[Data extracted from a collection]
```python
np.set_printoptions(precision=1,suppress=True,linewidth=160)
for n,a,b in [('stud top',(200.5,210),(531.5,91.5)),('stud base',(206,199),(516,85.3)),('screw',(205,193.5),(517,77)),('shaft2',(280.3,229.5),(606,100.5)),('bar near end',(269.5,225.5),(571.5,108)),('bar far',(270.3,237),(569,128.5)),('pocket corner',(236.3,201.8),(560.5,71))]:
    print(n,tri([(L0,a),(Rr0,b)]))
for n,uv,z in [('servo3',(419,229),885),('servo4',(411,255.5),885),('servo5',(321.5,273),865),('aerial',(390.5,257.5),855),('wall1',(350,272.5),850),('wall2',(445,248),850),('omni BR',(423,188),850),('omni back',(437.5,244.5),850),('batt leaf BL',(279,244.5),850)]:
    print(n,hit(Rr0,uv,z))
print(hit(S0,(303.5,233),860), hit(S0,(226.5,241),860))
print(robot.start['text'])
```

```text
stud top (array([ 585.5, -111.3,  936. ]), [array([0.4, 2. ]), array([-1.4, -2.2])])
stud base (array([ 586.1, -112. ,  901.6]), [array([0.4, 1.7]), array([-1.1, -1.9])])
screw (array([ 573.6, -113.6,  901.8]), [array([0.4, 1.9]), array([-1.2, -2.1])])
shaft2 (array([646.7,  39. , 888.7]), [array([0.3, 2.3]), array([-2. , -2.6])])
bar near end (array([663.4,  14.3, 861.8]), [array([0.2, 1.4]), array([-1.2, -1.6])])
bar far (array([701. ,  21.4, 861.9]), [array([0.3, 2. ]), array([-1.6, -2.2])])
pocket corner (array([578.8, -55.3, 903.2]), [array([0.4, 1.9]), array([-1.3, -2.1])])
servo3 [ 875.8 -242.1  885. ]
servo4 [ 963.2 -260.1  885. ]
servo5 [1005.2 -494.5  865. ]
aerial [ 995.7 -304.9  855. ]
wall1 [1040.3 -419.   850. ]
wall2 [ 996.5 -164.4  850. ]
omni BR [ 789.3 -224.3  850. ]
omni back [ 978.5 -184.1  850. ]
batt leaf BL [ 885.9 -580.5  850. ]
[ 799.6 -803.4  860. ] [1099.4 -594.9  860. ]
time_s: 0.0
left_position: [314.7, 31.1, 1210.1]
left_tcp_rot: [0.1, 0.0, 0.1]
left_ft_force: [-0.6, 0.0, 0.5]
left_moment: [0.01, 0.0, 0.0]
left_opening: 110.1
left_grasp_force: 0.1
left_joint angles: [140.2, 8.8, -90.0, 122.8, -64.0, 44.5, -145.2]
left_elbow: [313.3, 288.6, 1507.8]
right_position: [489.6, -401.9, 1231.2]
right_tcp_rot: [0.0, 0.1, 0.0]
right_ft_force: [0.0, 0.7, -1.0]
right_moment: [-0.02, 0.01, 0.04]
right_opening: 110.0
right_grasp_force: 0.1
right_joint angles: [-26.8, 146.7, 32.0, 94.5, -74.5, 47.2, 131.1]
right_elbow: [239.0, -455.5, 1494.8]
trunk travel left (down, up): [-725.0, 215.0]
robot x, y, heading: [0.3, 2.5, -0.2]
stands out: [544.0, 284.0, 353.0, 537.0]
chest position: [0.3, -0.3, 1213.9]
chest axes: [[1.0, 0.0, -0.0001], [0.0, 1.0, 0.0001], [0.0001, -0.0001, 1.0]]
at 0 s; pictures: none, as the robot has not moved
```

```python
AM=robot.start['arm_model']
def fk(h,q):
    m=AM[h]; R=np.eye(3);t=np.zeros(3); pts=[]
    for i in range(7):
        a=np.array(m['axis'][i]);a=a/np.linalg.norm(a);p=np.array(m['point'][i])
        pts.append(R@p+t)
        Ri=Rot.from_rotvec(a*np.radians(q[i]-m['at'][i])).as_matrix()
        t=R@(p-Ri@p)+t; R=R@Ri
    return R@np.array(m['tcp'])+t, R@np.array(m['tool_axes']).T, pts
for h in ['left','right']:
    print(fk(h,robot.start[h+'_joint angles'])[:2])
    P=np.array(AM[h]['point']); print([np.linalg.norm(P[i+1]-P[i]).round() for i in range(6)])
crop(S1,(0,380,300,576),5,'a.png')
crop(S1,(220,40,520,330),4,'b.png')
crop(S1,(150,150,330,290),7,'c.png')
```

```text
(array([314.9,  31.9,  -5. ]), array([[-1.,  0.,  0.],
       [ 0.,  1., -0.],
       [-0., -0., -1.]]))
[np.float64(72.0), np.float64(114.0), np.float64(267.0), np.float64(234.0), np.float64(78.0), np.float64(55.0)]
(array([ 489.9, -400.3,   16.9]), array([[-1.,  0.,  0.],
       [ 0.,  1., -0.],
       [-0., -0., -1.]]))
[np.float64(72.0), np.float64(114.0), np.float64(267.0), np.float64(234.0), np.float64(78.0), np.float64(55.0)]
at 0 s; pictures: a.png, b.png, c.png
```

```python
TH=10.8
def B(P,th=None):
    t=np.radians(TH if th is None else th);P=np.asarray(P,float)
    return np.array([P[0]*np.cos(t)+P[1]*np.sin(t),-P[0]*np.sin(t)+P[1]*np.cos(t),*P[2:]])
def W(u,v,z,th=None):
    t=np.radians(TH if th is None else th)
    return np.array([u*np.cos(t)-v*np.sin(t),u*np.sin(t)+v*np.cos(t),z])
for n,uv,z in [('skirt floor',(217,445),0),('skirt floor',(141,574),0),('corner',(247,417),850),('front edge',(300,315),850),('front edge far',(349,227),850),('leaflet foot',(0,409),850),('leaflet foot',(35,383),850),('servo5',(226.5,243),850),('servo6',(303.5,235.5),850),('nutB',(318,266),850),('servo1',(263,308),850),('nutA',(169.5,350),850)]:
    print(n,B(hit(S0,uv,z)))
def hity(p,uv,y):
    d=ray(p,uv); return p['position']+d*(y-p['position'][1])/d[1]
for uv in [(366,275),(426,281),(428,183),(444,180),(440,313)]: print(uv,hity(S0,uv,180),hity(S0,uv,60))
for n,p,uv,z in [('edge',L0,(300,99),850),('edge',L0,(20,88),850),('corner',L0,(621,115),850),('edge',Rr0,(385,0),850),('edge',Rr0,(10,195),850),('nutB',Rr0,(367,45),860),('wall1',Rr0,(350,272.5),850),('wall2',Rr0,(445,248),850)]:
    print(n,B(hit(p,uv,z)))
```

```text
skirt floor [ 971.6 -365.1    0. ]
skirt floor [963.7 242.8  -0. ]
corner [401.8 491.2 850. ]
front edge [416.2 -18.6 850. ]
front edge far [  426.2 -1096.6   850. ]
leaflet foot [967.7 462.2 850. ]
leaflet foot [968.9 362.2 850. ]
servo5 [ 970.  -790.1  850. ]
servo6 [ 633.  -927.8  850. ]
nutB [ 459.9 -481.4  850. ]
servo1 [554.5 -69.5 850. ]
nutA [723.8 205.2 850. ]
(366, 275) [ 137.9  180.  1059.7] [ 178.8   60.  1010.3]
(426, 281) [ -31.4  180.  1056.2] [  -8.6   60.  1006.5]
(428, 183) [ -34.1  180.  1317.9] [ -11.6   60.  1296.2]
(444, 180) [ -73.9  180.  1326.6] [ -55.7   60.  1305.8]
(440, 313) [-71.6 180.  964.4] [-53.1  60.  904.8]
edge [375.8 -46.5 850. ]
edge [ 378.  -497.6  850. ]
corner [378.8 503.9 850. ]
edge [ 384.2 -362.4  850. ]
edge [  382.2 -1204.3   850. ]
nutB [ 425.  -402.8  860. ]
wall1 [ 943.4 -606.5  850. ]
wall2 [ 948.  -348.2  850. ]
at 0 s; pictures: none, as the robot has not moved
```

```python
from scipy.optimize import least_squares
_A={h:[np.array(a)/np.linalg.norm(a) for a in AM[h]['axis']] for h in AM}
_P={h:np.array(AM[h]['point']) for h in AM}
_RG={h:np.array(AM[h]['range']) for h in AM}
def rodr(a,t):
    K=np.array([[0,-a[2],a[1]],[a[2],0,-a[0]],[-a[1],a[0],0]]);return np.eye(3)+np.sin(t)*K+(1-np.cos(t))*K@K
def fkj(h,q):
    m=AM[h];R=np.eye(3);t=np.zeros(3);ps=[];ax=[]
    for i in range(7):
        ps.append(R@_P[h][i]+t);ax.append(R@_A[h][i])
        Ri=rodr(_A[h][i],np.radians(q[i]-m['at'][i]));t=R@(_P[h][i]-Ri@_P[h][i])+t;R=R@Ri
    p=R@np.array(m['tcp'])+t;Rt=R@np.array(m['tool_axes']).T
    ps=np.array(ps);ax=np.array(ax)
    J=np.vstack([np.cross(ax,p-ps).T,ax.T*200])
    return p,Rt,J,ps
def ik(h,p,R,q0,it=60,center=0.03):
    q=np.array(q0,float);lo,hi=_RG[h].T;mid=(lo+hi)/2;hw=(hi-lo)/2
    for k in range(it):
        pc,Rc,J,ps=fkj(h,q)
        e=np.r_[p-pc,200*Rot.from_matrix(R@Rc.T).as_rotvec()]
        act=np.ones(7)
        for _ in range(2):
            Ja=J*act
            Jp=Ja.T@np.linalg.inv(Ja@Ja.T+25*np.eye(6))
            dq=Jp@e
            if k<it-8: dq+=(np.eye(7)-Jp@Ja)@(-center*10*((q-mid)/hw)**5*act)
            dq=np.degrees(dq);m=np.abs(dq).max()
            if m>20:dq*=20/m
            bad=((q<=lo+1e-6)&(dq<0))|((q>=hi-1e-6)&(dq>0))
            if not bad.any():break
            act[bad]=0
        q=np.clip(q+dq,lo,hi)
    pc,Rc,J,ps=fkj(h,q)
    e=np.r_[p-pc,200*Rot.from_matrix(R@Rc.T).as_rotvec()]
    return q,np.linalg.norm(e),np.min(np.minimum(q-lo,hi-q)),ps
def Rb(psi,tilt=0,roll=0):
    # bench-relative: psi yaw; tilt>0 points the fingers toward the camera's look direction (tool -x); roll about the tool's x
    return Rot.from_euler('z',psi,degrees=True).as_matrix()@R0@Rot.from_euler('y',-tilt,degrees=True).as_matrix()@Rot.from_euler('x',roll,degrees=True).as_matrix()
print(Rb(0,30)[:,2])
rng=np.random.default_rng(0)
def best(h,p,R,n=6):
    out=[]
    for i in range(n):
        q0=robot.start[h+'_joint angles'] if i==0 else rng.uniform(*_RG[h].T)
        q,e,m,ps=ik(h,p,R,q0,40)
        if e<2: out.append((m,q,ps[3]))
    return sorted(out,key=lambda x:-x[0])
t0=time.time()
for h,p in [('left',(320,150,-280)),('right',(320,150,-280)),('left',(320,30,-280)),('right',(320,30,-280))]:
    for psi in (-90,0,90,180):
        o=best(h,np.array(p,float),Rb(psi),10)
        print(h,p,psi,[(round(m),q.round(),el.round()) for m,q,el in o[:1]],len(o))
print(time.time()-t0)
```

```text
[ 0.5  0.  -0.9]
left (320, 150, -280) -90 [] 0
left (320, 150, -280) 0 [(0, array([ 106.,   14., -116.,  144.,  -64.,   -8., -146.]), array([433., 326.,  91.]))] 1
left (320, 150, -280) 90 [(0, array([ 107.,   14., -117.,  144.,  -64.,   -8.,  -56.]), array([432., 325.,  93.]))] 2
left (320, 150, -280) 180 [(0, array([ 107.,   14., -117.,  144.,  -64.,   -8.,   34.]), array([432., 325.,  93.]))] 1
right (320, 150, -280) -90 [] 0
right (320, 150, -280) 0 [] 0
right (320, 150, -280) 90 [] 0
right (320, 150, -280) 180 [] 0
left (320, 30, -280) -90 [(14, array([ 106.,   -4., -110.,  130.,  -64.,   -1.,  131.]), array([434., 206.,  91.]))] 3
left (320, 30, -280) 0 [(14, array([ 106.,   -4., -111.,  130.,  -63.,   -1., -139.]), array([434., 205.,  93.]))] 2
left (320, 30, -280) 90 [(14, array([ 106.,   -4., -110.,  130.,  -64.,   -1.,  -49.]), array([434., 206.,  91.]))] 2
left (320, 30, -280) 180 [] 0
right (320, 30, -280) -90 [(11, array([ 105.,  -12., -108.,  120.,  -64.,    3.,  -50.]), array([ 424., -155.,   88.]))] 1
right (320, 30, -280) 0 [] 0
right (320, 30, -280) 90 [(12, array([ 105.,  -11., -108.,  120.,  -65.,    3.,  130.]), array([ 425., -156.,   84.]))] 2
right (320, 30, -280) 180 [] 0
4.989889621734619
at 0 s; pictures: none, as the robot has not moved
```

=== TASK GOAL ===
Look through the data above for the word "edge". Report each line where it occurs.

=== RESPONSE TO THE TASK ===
for n,uv,z in [('skirt floor',(217,445),0),('skirt floor',(141,574),0),('corner',(247,417),850),('front edge',(300,315),850),('front edge far',(349,227),850),('leaflet foot',(0,409),850),('leaflet foot',(35,383),850),('servo5',(226.5,243),850),('servo6',(303.5,235.5),850),('nutB',(318,266),850),('servo1',(263,308),850),('nutA',(169.5,350),850)]:
for n,p,uv,z in [('edge',L0,(300,99),850),('edge',L0,(20,88),850),('corner',L0,(621,115),850),('edge',Rr0,(385,0),850),('edge',Rr0,(10,195),850),('nutB',Rr0,(367,45),860),('wall1',Rr0,(350,272.5),850),('wall2',Rr0,(445,248),850)]:
front edge [416.2 -18.6 850. ]
front edge far [  426.2 -1096.6   850. ]
edge [375.8 -46.5 850. ]
edge [ 378.  -497.6  850. ]
edge [ 384.2 -362.4  850. ]
edge [  382.2 -1204.3   850. ]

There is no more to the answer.